I did manage to get a run in that morning as well. Marathon is really small so I basically ran the entire town as my route. The first part of the run I was basically playing photographer instead of running. The view of the “mountains” was just too neat! Very pretty. Also, windmills. Windmills everywhere! I actually find windmills a nice view by themselves.

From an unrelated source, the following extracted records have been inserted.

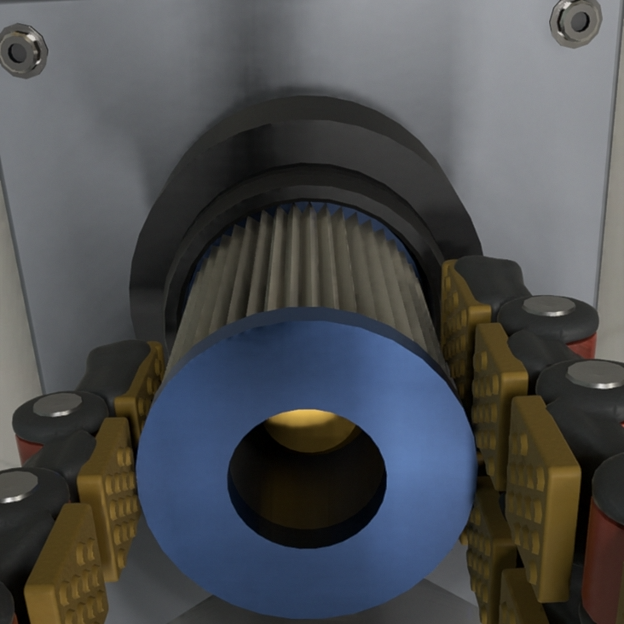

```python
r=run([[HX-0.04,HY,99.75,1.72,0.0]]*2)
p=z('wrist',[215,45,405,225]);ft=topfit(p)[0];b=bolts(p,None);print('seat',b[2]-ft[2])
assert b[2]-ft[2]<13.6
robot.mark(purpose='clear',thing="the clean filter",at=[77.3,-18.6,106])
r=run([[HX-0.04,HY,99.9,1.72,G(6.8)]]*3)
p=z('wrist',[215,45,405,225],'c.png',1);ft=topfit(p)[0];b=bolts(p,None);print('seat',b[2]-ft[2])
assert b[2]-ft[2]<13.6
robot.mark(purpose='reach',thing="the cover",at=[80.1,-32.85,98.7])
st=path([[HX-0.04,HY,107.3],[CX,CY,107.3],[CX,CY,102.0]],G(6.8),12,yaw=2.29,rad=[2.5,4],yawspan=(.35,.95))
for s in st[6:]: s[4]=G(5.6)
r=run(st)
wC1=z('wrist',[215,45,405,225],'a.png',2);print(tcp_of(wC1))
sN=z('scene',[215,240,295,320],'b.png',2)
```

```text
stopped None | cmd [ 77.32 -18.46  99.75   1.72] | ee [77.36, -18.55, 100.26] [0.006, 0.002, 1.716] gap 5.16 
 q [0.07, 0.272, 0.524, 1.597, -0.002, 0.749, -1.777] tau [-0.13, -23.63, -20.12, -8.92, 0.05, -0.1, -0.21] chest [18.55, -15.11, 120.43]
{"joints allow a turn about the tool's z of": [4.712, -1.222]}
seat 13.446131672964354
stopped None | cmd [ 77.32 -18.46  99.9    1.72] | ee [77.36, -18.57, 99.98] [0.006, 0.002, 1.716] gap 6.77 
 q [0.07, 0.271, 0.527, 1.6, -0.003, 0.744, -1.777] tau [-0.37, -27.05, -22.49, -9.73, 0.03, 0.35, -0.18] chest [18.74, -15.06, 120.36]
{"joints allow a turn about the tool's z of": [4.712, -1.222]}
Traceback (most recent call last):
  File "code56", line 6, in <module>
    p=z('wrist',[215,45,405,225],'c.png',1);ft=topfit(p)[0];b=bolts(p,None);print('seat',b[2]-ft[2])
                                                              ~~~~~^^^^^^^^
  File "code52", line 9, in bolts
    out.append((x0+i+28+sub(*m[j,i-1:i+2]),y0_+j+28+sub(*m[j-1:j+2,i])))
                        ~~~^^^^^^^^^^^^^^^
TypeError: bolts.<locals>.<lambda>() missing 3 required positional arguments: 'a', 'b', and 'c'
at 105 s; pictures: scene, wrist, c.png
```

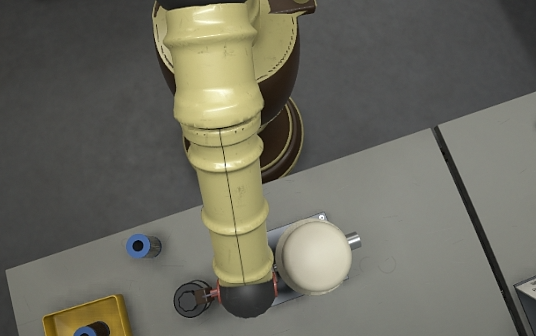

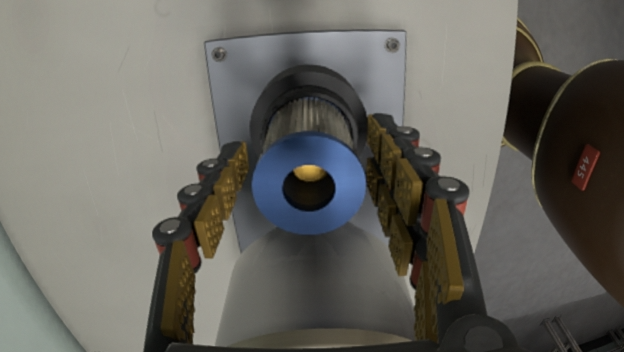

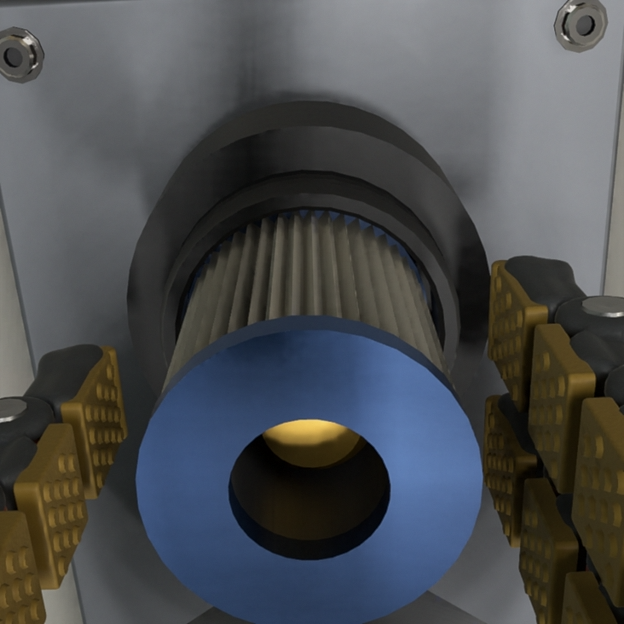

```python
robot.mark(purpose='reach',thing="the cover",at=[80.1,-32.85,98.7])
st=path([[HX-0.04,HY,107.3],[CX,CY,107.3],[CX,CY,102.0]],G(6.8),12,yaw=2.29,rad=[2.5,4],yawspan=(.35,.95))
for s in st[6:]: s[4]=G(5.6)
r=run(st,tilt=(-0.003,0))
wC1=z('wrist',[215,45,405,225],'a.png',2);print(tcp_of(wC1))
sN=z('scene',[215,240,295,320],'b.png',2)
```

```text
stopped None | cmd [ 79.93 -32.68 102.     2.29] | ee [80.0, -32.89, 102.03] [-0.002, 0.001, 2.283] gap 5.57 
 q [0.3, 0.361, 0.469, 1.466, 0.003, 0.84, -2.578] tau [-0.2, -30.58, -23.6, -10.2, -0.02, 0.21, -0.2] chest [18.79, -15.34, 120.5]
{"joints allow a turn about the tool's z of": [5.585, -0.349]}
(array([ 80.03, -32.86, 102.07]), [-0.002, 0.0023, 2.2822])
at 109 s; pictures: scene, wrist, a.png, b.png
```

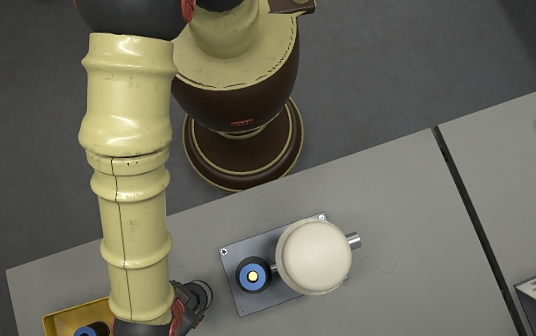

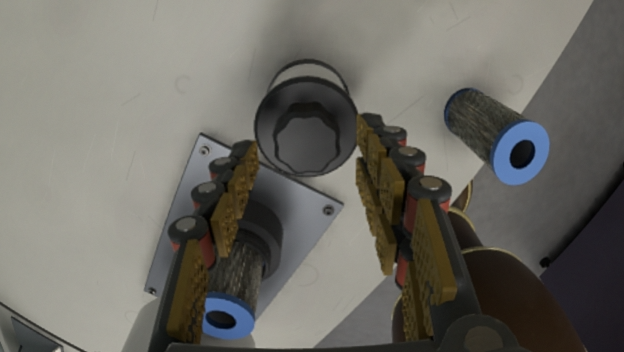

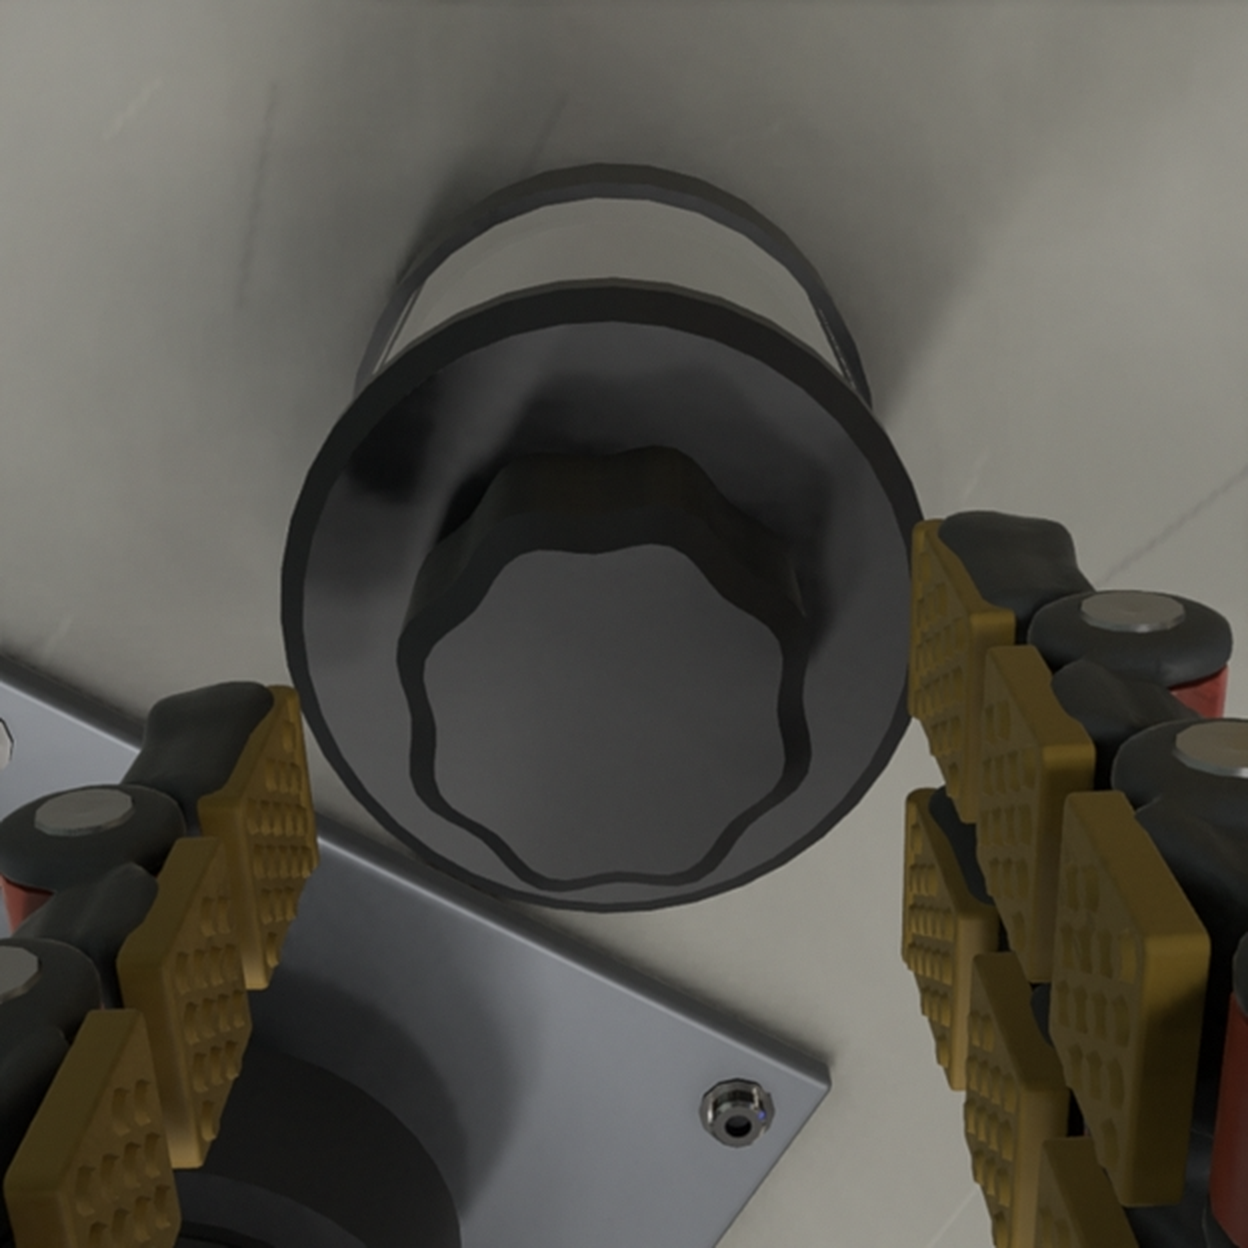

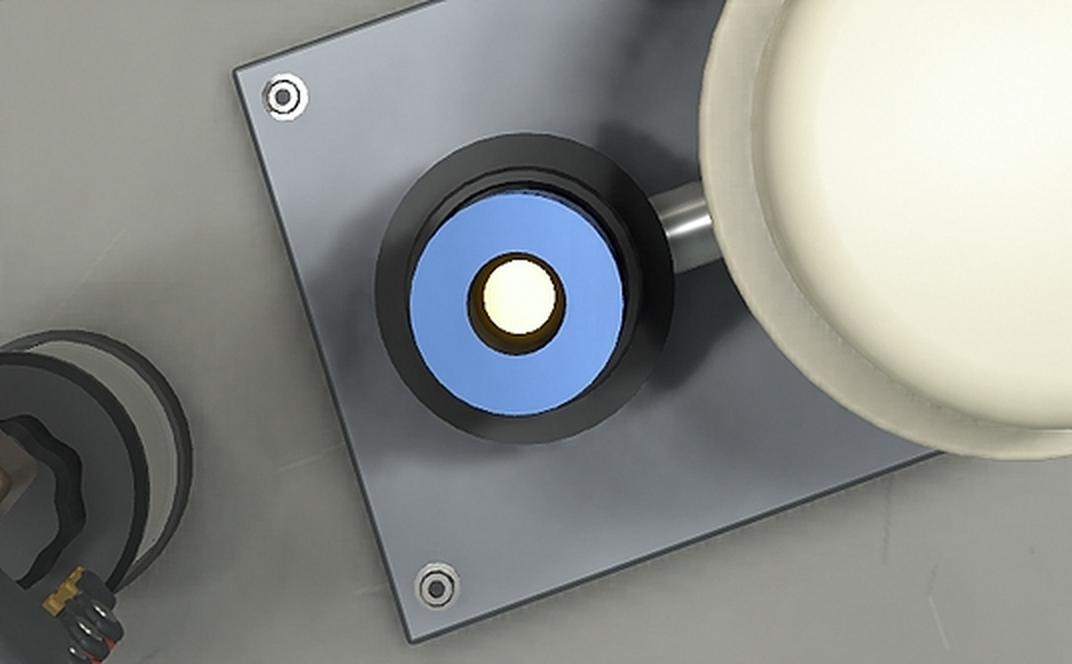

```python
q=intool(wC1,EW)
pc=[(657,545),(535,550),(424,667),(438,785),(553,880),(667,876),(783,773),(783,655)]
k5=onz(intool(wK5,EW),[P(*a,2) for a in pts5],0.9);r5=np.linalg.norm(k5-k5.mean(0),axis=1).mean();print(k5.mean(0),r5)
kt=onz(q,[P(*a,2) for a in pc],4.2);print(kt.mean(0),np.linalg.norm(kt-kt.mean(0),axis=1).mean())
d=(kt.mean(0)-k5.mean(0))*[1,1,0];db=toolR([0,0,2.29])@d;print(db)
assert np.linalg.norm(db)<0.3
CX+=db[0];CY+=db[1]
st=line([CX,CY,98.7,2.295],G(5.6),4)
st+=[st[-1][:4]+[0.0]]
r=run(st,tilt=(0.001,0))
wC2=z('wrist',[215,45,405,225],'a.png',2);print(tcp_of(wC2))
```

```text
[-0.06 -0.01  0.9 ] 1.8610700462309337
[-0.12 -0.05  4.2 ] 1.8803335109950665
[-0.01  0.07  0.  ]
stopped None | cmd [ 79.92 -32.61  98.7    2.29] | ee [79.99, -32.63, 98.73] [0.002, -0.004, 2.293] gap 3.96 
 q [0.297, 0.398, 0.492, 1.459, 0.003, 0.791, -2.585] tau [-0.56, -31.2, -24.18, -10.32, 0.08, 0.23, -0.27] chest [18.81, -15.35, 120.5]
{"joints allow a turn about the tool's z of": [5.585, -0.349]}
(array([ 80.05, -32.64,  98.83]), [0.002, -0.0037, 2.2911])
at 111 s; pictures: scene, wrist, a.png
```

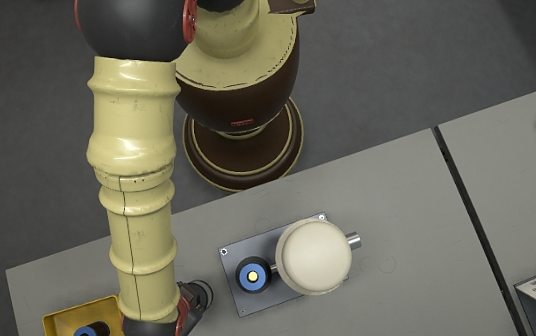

Throughout the whole weekend I tried my very hardest to keep the screaming ED thoughts at bay. This is so difficult when they are usually so prominent. I wanted to enjoy the mini vacation and time with my husband and family. This is difficult though when I’m eating foods that are just SO foreign and sometimes you don’t even know that they are. I’m terrified of food that I don’t know the caloric content of and so I was face to face with one of my biggest fears every meal every day we were there. I was faced with people asking how my food was, asking if I had eaten and I felt like were watching me. I’m just different when it comes to food. I just want to eat it and not discuss it. Other people, normal people, that don’t have eating issues, are probably able to enjoy food more easily and discuss among themselves. It just keeps me like a cat on a hot tin roof! I tried to keep myself from being too on edge about it. I really did.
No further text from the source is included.